Short sales of stocks are fine given one tried and tested regulation.
By CHARLES R. SCHWAB
The last time the stock market suffered from extreme volatility and risk of market manipulation as severe as we are experiencing today, our grandparents' generation stepped up to the plate and instituted the uptick rule. That was 1938. For nearly 70 years average investors benefited immensely from that one simple stabilizing act.
Unfortunately, in a shortsighted move, the Securities and Exchange Commission (SEC) eliminated the rule in July 2007, just as we were about to need it most. Investors have now been whipsawed by what appears to be manipulative trading, what we used to call "bear raids," which drive stock prices down without warning and at breakneck speed. Average investors feel the deck is stacked against them and are losing confidence in the markets.
For the sake of our children and grandchildren, and to avoid a needless future repeat of a bad situation, it is time to restore the uptick rule.
The uptick rule may seem far from a kitchen-table issue, but it is critically important to ordinary investors. With more than half of all U.S. households invested in the stock market, either directly or through a retirement plan, it matters a great deal. The average 401(k) retirement account has lost 20%-30% of its value over the last 18 months -- more than $2 trillion in retirement savings has been wiped out. Behind those numbers are real people who planned and saved, and who are suddenly facing an uncertain retirement and the prospect of working longer.
In the wake of the Great Depression, the uptick rule was established to eliminate manipulation and boost investor confidence. The rule said that short sales could be made only after the price of a stock had moved up (an "uptick") over the prior sale. This slowed the short selling process making it more expensive and limiting the ability of short sellers to manipulate stocks lower by piling on, driving the share price quickly down and quickly profiting from the downdraft they created. In July 2007, however, the SEC repealed the uptick rule after a brief study. Manipulative short sellers couldn't believe their luck.
The SEC's study took place during a period of low volatility and overall rising stock prices in 2005 through part of 2007 and didn't anticipate the kind of market we are experiencing today. We live in an environment now where 200 point drops or more in the Dow Jones Industrial Average are increasingly common, where a stock losing 20%, 30% or even more of its value in a single day barely warrants a second glance at the ticker. Ironically, it was just this sort of volatility that inspired the regulators of the 1930s to implement the uptick rule in the first place. Without this vital control mechanism, short sellers have been having a field day, betting heavily on lower prices and triggering panicked investors to sell even more.

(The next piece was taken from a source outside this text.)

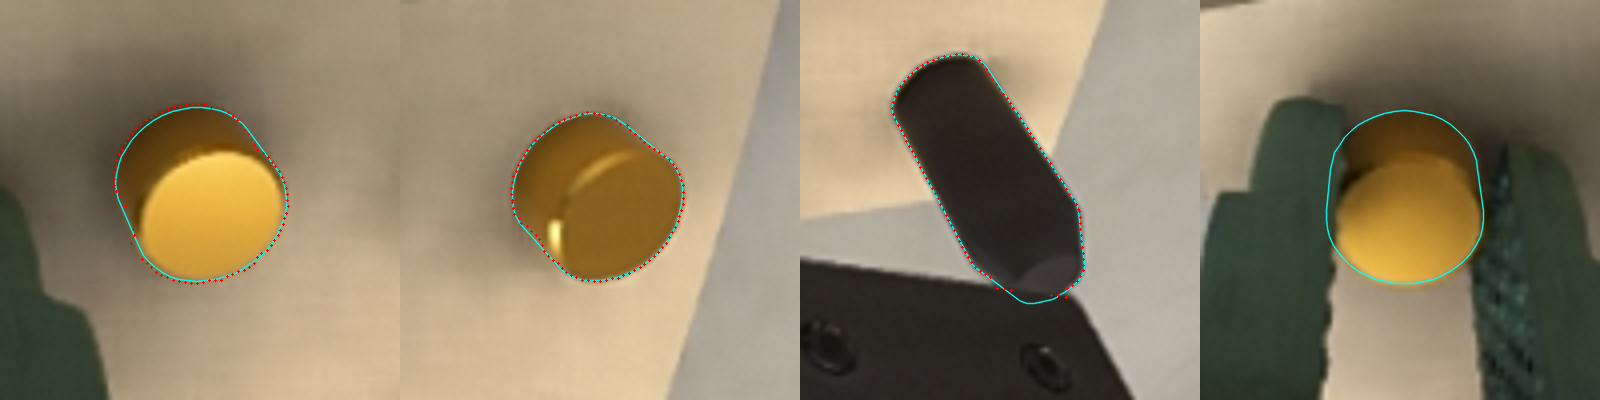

Don't get me wrong. Legitimate short selling where a trader has borrowed shares for future delivery and believes those shares will lose value over time plays an important and stabilizing role in our markets. It provides a check on overexuberant prices on the upside, and provides natural buyers on the downside. The uptick rule, however, prevents short selling from turning into manipulative activity. Reinstating it will help smooth out the markets and reduce the speed of price drops. It will limit the ability of a small number of professional investors to trigger fast dramatic price drops that create panic among investors.
The SEC has an opportunity to make a real difference in helping to control future market stability and restore confidence in the fairness of our capital markets. But the SEC has been strangely silent as the crisis has worsened. It did step in earlier this fall to implement short stock borrowing restrictions and a temporary ban on short selling, first on 19 stocks in the financial services sector, and later in a broader swath of 900 stocks across several sectors. But these steps were a temporary half-measure and didn't fix the problem for the long term.
Clearly, the SEC will need to work on some of the mechanics of reinstating the uptick rule. Regulators should act quickly to establish a framework and solicit public comment, then reinstate the rule and remain flexible and willing to fine tune it if necessary.
Ordinary investors' expectations for investing are reasonable. They want a fair playing field. They want to be successful. They want to provide for their families, support their children's education, have a comfortable retirement, and maybe even leave a little bit for future generations. But they can't succeed when the markets are gripped by fear and manipulated by those who want to profit from that fear, at the expense of everyone else.
It may be too late for the restoration of the uptick rule to have much impact on where we are today. But there is no reason to wait and we need the protection in place for the future. It is time to restore it. It's what our grandparents did for us in 1938, and it worked for nearly 70 years. With that kind of track record, we should tip our hats to the regulators of yesteryear and acknowledge that they had it right all along.
Mr. Schwab is the founder and chairman of the financial services firm that bears his name.